My biggest mistake was building a digital product before I even checked if people would actually pay for it.
Whoopsie 🫣
And I did that more than once. You know, just in case it would work hehe.
But it didn’t.
Have you done the same?
That’s why I’ll show you how to do market research for a product that will actually sell.
Doing this research is important if you want to avoid the painful “Why didn’t anyone buy?!” situation.

This post includes affiliate links to products I love and recommend, meaning I may receive a small commission at no extra cost to you. Please read full disclosure for more information. I also use AI to help me write, but I tell it exactly what to say based on my results and experiences.
Why creators keep building products nobody buys
I’ve talked with many creators over the past 7+ years and noticed that either they completely skip market research or do it wrong.
Skipping it will only cause you to waste your time and keep your piggy bank skinny.
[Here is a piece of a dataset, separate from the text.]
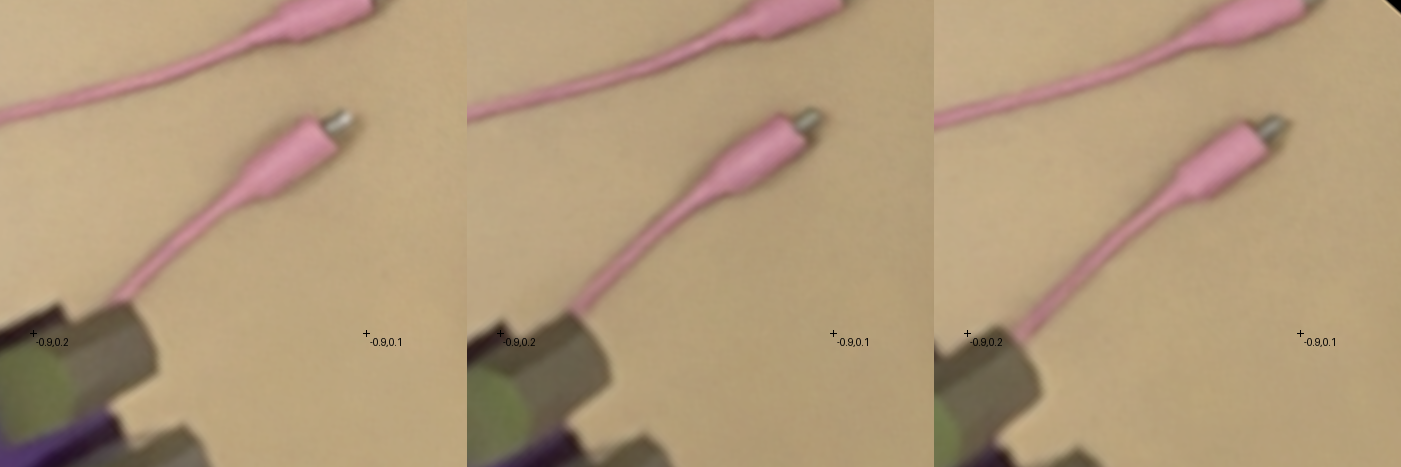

Now, if you do the research wrong, you’re actually finding pain points that are not urgent for people to solve.
Someone saying, “Yeah, I should probably figure that out at some point,” is not in the buying mode.
They’re not hurting enough to open their wallet yet. That’s why you need to do market research carefully.
What market research actually means for a digital product
Market research means you find the exact words your audience uses when they’re irritated about a problem.
You don’t guess what’s inside their head. Instead, you look for the specific complaints they type online when they want a fast solution.
Before you make any digital products, you use those exact same complaints to structure your offer. You’re just finding the problem first, so you know your product will sell.
How to do market research for a product the right way
You need to go where your audience already complains about their problems – ONLINE.
You’re not making up their struggles. You’re not brainstorming in a Google doc at midnight with a cup of coffee and your best guesses.
You’re reading what people have already said on forums, in Facebook groups, and in comment sections.
And you need to see the same problem come up again and again across different people.
One person complaining once doesn’t mean anything. But if you see 10 people on different platforms all saying the same thing, that’s your product idea.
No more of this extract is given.